In the context above, the following comments are made:
- Services such as fixed or mobile telephony (generally called dial-up services) require a rather low bit-rate (a digitized telephone signal has a bit-rate of 64 kb/s) are generally tolerant regarding bit-error rate (even a BER equal to 10−4, that is 1 erroneous bit out of 10000, may be sufficient) but it is rather strict regarding transmission delay (which has to be kept well under 100 ms). In conventional telephone networks, the above requirements lead to the use of circuit switching (the communicating parts are assigned a dedicated channel for the whole time of their communication) since this is the obvious way of keeping bits reaching their destination in the correct order and with an acceptable delay.
- Data services on the other hand (e.g. computers communicating to each other) usually require high bit-rates (of the order of Mb/s or Gb/s) and very low bit-error rates (BER is expected to be under 10−9 or even 10−12), however, except for services such as gaming, they are rather tolerant regarding transmission delay. The above requirements allow for the use of packet switching (information is divided into packets each of which may follow a different route to reach its destination) which results in a much more reasonable use of network resources.
- Finally, audiovisual services (such as TV) require a high bit-rate (an uncompressed digitized video signal requires a bit-rate of 270 Mb/s) and a BER (typically lower that 10−9. Audiovisual services are rather loose regarding delay (it may be a few seconds and mainly caused by signal processing) however they are strict regarding differential delay (pixels must reach at the same time together with the associated sound). Signals are broadcasted so switching is not necessary (to reach the end user).

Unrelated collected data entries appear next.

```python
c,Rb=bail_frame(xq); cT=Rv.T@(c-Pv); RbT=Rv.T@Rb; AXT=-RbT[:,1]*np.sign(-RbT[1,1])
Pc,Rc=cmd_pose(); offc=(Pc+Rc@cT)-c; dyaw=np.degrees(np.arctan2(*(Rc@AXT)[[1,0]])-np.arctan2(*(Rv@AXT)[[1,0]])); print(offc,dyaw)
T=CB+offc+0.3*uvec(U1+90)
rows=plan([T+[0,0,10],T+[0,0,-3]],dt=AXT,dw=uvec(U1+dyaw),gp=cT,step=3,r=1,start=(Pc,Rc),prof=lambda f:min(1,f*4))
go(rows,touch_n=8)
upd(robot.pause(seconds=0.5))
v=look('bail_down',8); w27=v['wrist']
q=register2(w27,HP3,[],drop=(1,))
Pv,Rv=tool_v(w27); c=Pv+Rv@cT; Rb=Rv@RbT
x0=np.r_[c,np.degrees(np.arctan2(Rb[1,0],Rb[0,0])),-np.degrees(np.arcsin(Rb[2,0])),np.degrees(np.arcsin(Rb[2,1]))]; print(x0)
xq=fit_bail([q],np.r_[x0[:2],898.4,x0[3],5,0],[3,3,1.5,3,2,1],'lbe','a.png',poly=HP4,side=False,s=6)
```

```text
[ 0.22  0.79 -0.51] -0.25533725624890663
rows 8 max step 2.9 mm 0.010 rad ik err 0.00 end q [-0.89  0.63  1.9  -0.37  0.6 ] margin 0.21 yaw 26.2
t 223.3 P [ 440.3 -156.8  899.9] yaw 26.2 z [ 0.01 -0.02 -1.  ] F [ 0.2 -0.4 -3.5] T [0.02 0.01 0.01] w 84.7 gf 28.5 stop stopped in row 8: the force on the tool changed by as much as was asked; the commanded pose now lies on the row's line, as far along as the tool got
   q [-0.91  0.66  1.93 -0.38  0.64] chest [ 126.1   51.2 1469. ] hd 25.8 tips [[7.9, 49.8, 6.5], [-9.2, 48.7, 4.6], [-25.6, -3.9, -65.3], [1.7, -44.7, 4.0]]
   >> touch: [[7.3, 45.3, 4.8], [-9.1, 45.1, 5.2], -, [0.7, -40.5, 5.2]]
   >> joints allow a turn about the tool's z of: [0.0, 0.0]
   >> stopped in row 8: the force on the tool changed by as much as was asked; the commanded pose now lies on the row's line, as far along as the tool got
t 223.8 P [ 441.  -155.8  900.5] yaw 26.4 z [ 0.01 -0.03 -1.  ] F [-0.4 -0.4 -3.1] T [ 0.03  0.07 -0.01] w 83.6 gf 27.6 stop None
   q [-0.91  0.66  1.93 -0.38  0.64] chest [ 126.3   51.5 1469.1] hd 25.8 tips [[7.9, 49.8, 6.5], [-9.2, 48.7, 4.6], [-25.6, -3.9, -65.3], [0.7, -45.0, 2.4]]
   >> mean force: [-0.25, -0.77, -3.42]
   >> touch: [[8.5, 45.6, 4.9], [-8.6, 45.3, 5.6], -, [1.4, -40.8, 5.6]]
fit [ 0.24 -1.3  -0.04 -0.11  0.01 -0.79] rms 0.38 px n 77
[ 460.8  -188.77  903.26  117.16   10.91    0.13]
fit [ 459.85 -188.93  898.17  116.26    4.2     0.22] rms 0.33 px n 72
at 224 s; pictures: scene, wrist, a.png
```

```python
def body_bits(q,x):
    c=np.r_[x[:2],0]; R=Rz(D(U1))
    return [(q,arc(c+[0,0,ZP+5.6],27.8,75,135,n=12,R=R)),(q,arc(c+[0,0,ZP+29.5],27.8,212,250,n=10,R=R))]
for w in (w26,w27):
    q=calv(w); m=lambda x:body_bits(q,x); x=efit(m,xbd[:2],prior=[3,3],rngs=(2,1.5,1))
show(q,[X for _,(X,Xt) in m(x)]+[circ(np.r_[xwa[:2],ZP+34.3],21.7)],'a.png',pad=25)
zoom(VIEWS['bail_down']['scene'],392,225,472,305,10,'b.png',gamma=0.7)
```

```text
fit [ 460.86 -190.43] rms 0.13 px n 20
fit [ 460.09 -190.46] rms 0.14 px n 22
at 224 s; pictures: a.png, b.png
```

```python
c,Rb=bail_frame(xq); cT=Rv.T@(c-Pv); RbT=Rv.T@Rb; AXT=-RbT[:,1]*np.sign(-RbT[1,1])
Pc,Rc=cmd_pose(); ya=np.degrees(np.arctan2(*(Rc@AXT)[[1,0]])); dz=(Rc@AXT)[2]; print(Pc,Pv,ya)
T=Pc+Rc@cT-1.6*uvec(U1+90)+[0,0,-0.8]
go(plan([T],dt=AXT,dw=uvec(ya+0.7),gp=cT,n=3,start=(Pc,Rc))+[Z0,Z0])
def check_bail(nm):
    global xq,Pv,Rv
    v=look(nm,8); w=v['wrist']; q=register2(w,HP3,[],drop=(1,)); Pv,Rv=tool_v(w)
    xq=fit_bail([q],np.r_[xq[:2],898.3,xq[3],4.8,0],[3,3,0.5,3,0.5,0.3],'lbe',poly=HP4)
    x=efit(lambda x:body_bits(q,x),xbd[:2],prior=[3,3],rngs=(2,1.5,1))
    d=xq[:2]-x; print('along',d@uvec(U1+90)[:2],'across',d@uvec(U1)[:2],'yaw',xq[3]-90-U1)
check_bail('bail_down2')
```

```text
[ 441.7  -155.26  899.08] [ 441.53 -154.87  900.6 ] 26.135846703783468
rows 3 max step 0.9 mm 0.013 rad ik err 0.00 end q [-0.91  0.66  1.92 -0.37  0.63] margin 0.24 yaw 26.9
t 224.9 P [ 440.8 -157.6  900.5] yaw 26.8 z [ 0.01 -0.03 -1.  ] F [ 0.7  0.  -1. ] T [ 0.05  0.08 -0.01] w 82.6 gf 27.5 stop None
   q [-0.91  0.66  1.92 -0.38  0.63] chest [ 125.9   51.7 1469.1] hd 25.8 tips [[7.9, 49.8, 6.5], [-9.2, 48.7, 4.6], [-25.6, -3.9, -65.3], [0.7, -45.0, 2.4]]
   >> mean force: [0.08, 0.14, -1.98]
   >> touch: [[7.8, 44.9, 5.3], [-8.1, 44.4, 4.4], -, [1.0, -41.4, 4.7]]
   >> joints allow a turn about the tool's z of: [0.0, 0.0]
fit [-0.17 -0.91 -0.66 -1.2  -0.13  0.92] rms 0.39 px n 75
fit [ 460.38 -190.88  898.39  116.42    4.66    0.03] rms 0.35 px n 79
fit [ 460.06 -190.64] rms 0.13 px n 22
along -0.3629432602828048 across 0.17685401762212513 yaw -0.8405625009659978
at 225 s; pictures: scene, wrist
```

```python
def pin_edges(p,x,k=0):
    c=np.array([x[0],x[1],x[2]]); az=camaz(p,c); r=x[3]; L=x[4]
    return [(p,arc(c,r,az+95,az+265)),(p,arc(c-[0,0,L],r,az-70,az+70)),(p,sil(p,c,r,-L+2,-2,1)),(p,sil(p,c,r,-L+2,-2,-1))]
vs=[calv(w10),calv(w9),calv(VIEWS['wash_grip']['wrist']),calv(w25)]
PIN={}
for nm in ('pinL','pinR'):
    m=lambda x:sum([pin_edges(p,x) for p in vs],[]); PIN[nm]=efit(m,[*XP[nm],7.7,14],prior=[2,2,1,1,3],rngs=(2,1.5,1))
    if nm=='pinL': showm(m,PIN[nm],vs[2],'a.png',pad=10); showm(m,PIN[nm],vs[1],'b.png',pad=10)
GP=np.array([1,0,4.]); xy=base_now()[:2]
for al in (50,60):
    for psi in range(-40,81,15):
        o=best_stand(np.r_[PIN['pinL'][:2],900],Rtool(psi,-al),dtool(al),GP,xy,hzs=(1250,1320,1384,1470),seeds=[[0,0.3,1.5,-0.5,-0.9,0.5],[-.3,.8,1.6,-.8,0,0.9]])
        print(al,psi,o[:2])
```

The above classification is also compared to that of modern multimedia services according to the ITU I.211 recommendation. It is easy to see that dialogue services, message-exchanging as well as information-retrieval and distributed-transmission services are roughly equivalent to dial-up, message exchanging and broadcasting services respectively.

Through the above considerations, the students can create a perspective on the telecom subject and can be better prepared to evaluate the information they will obtain through the telecom courses to follow. They also realize why there used to be separate networks for telephony, data and audiovisual services and appreciate the difficulties and challenges regarding the development of modern integrated networks.

The presentation may be combined with the use of gaming tool (such as Kahoot) through which the students will be asked to classify certain services such as video-calls, emails or video-on-demand.
Keywords:
Engineering Education, Electronic Engineering Education, Telecommunications.